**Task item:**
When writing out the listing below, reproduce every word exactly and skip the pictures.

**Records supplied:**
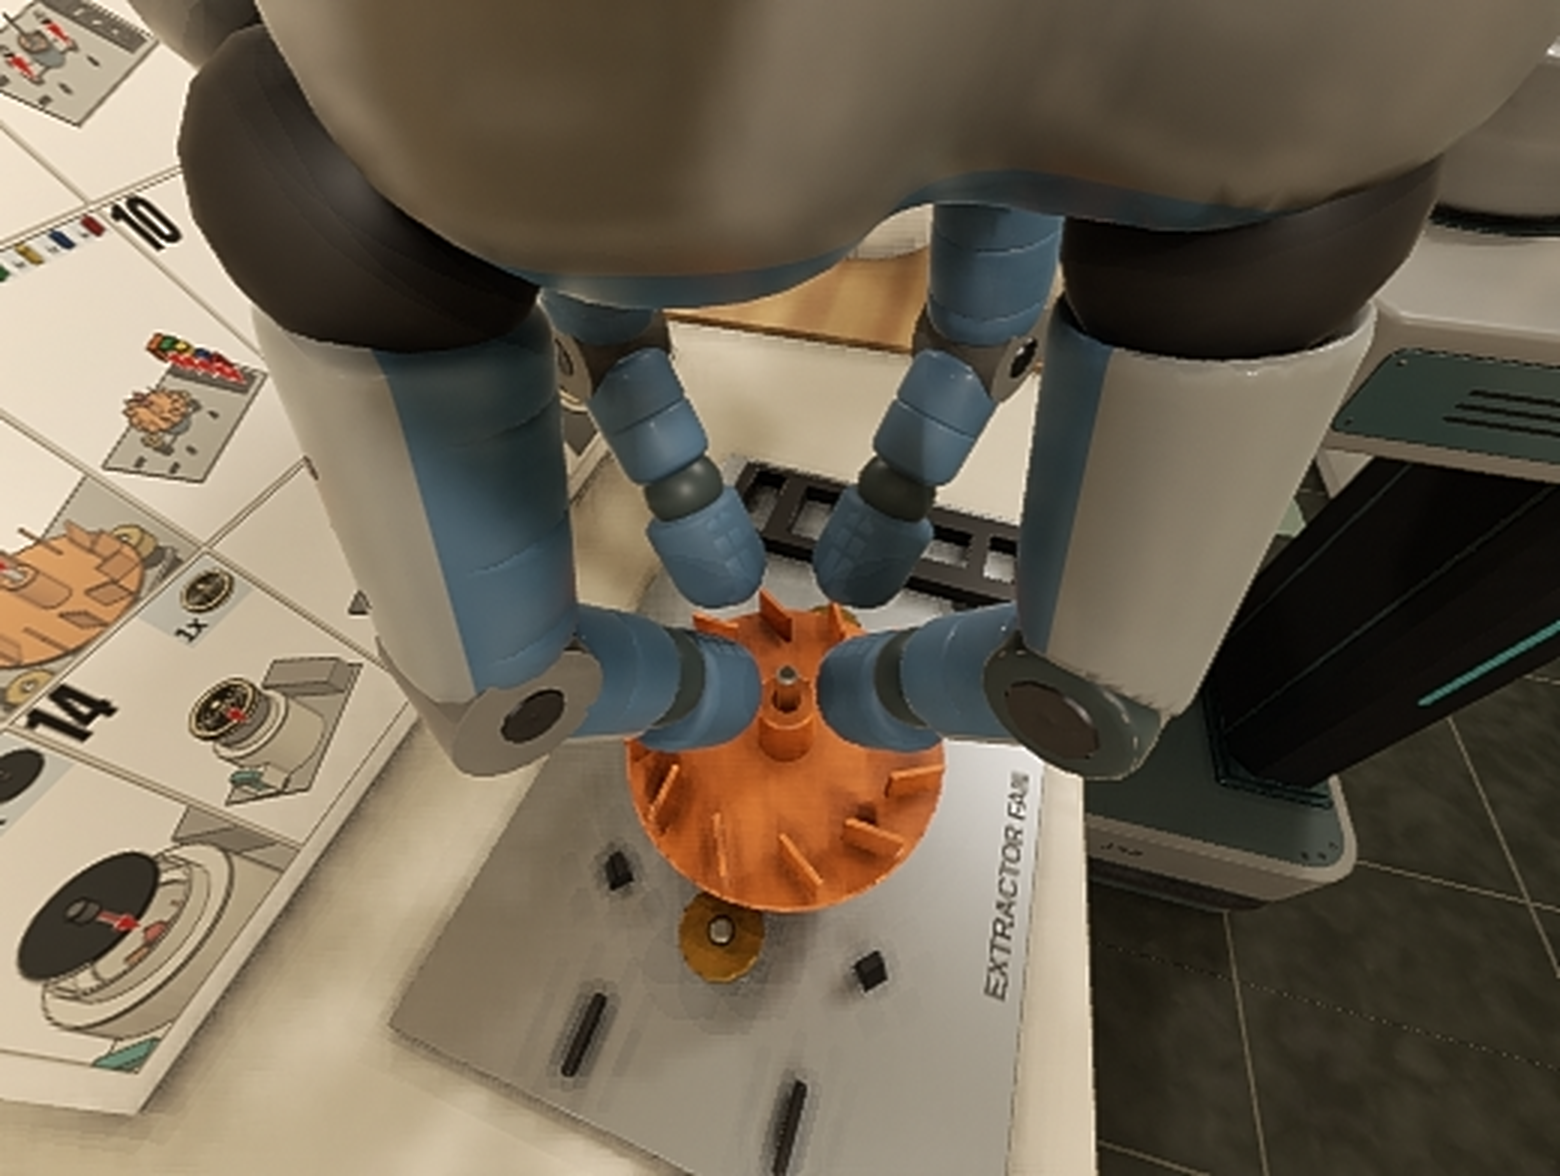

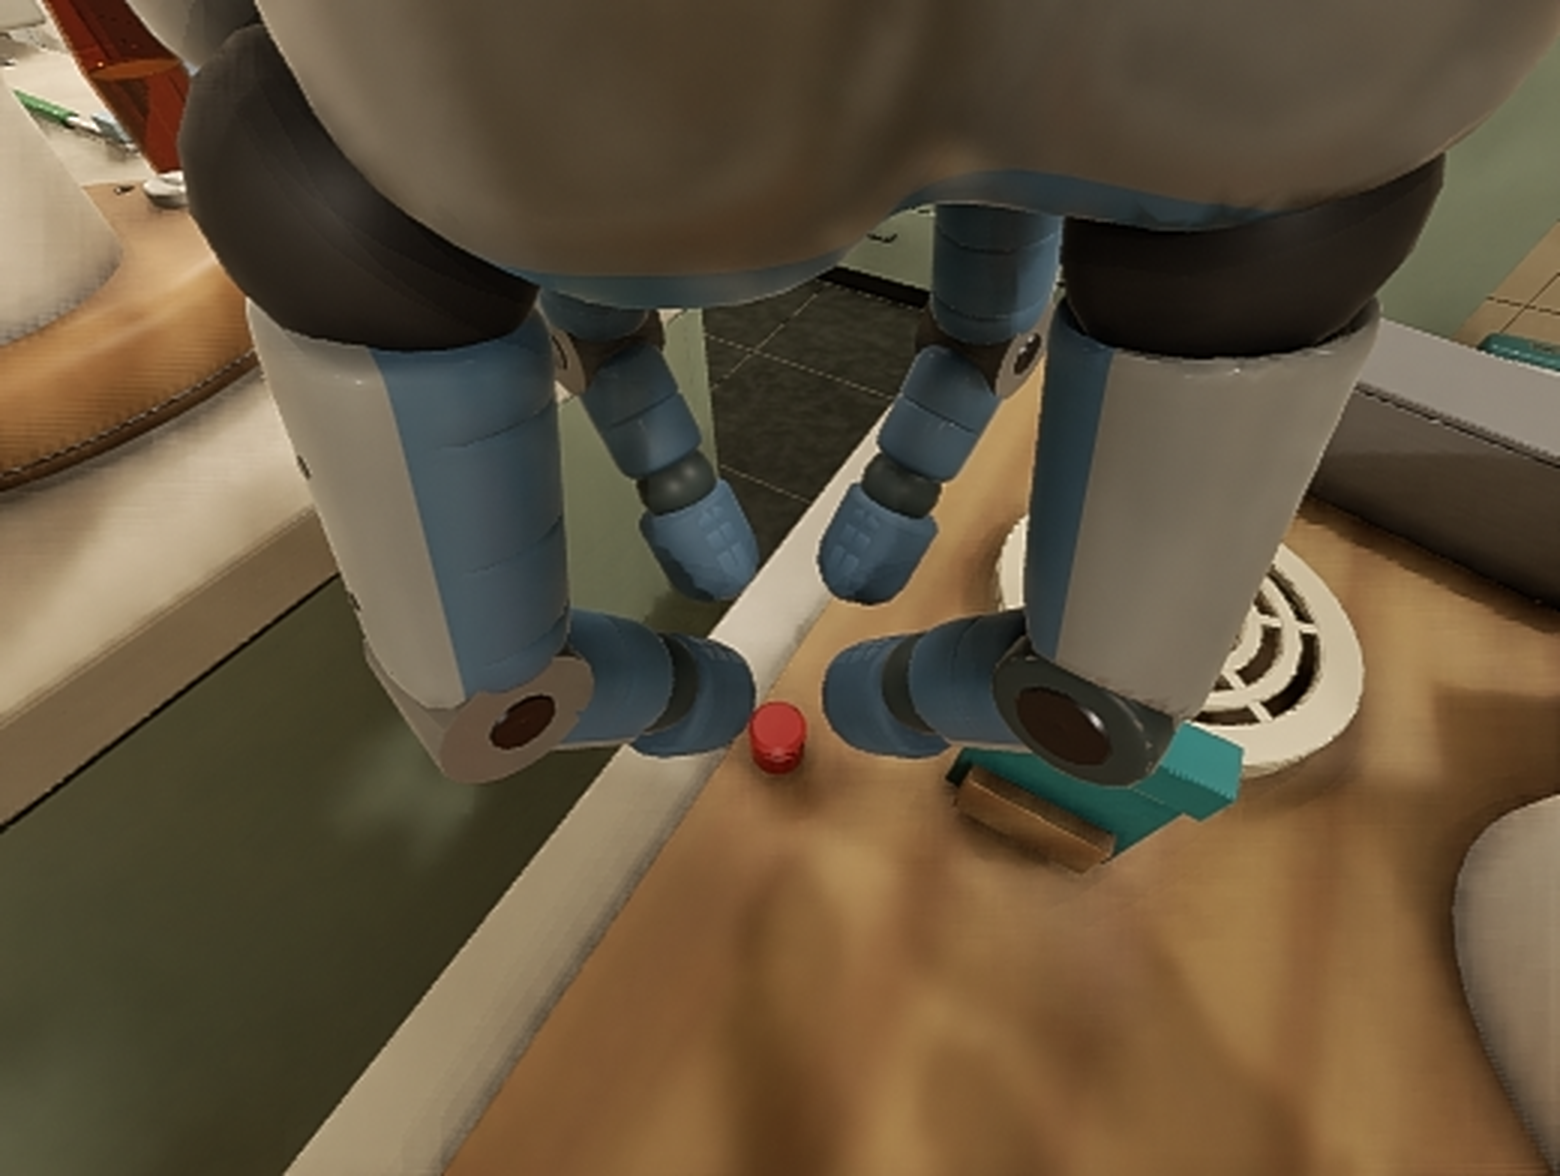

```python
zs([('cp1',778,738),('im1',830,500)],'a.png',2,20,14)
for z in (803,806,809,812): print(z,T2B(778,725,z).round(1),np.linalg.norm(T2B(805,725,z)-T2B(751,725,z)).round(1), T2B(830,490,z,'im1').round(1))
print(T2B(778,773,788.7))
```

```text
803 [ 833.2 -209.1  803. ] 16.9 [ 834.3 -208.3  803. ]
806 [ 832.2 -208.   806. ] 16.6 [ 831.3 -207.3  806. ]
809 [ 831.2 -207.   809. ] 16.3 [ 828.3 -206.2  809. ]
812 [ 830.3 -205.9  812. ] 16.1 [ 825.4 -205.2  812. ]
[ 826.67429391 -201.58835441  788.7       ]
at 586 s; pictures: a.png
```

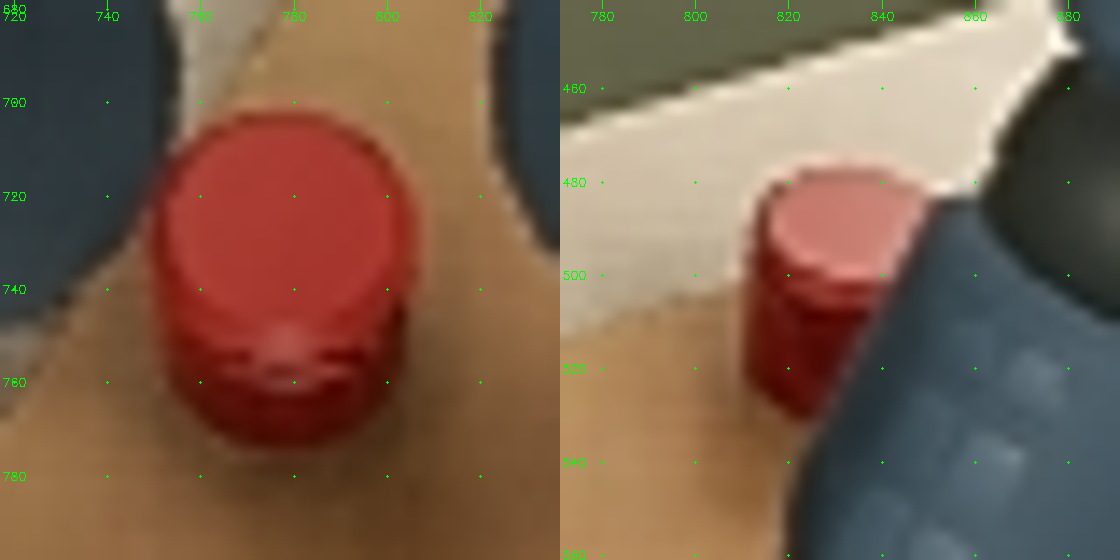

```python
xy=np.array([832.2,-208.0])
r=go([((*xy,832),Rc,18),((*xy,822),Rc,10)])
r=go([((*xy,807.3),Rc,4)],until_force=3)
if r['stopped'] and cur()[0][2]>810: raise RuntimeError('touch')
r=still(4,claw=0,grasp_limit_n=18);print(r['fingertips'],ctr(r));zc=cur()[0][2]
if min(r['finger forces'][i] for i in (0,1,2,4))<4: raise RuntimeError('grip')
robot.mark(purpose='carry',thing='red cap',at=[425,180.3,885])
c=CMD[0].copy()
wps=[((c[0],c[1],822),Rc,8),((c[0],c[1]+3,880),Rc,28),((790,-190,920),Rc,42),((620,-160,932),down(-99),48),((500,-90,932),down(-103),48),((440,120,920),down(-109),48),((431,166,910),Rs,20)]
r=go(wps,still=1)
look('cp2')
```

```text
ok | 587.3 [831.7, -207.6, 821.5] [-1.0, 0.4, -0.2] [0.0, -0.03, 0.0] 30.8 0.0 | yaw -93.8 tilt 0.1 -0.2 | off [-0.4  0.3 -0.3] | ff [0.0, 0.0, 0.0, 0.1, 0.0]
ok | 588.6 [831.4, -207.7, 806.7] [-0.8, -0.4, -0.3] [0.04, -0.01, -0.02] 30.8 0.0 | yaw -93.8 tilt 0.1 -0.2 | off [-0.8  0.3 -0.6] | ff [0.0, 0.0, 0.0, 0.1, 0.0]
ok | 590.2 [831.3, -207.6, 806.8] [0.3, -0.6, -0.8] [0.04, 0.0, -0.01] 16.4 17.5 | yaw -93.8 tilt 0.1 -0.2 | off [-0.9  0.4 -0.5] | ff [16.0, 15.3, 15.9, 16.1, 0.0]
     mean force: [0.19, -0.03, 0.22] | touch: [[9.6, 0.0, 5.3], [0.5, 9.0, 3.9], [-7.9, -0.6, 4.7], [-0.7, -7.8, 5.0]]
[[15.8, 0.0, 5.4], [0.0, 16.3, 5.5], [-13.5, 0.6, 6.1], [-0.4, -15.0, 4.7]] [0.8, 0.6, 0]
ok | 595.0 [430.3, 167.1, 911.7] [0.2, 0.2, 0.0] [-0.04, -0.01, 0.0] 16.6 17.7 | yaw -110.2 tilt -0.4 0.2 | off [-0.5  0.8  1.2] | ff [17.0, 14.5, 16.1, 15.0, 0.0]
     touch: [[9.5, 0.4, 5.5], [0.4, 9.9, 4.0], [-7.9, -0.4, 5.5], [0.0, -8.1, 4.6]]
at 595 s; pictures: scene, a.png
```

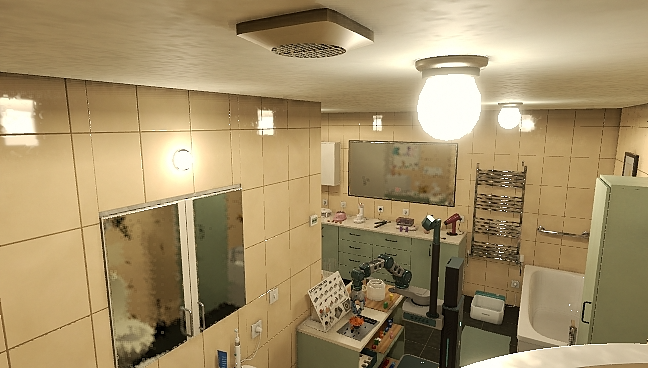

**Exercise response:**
```python
zs([('cp1',778,738),('im1',830,500)],'a.png',2,20,14)
for z in (803,806,809,812): print(z,T2B(778,725,z).round(1),np.linalg.norm(T2B(805,725,z)-T2B(751,725,z)).round(1), T2B(830,490,z,'im1').round(1))
print(T2B(778,773,788.7))
```

```text
803 [ 833.2 -209.1  803. ] 16.9 [ 834.3 -208.3  803. ]
806 [ 832.2 -208.   806. ] 16.6 [ 831.3 -207.3  806. ]
809 [ 831.2 -207.   809. ] 16.3 [ 828.3 -206.2  809. ]
812 [ 830.3 -205.9  812. ] 16.1 [ 825.4 -205.2  812. ]
[ 826.67429391 -201.58835441  788.7       ]
at 586 s; pictures: a.png
```


```python
xy=np.array([832.2,-208.0])
r=go([((*xy,832),Rc,18),((*xy,822),Rc,10)])
r=go([((*xy,807.3),Rc,4)],until_force=3)
if r['stopped'] and cur()[0][2]>810: raise RuntimeError('touch')
r=still(4,claw=0,grasp_limit_n=18);print(r['fingertips'],ctr(r));zc=cur()[0][2]
if min(r['finger forces'][i] for i in (0,1,2,4))<4: raise RuntimeError('grip')
robot.mark(purpose='carry',thing='red cap',at=[425,180.3,885])
c=CMD[0].copy()
wps=[((c[0],c[1],822),Rc,8),((c[0],c[1]+3,880),Rc,28),((790,-190,920),Rc,42),((620,-160,932),down(-99),48),((500,-90,932),down(-103),48),((440,120,920),down(-109),48),((431,166,910),Rs,20)]
r=go(wps,still=1)
look('cp2')
```

```text
ok | 587.3 [831.7, -207.6, 821.5] [-1.0, 0.4, -0.2] [0.0, -0.03, 0.0] 30.8 0.0 | yaw -93.8 tilt 0.1 -0.2 | off [-0.4  0.3 -0.3] | ff [0.0, 0.0, 0.0, 0.1, 0.0]
ok | 588.6 [831.4, -207.7, 806.7] [-0.8, -0.4, -0.3] [0.04, -0.01, -0.02] 30.8 0.0 | yaw -93.8 tilt 0.1 -0.2 | off [-0.8  0.3 -0.6] | ff [0.0, 0.0, 0.0, 0.1, 0.0]
ok | 590.2 [831.3, -207.6, 806.8] [0.3, -0.6, -0.8] [0.04, 0.0, -0.01] 16.4 17.5 | yaw -93.8 tilt 0.1 -0.2 | off [-0.9  0.4 -0.5] | ff [16.0, 15.3, 15.9, 16.1, 0.0]
     mean force: [0.19, -0.03, 0.22] | touch: [[9.6, 0.0, 5.3], [0.5, 9.0, 3.9], [-7.9, -0.6, 4.7], [-0.7, -7.8, 5.0]]
[[15.8, 0.0, 5.4], [0.0, 16.3, 5.5], [-13.5, 0.6, 6.1], [-0.4, -15.0, 4.7]] [0.8, 0.6, 0]
ok | 595.0 [430.3, 167.1, 911.7] [0.2, 0.2, 0.0] [-0.04, -0.01, 0.0] 16.6 17.7 | yaw -110.2 tilt -0.4 0.2 | off [-0.5  0.8  1.2] | ff [17.0, 14.5, 16.1, 15.0, 0.0]
     touch: [[9.5, 0.4, 5.5], [0.4, 9.9, 4.0], [-7.9, -0.4, 5.5], [0.0, -8.1, 4.6]]
at 595 s; pictures: scene, a.png
```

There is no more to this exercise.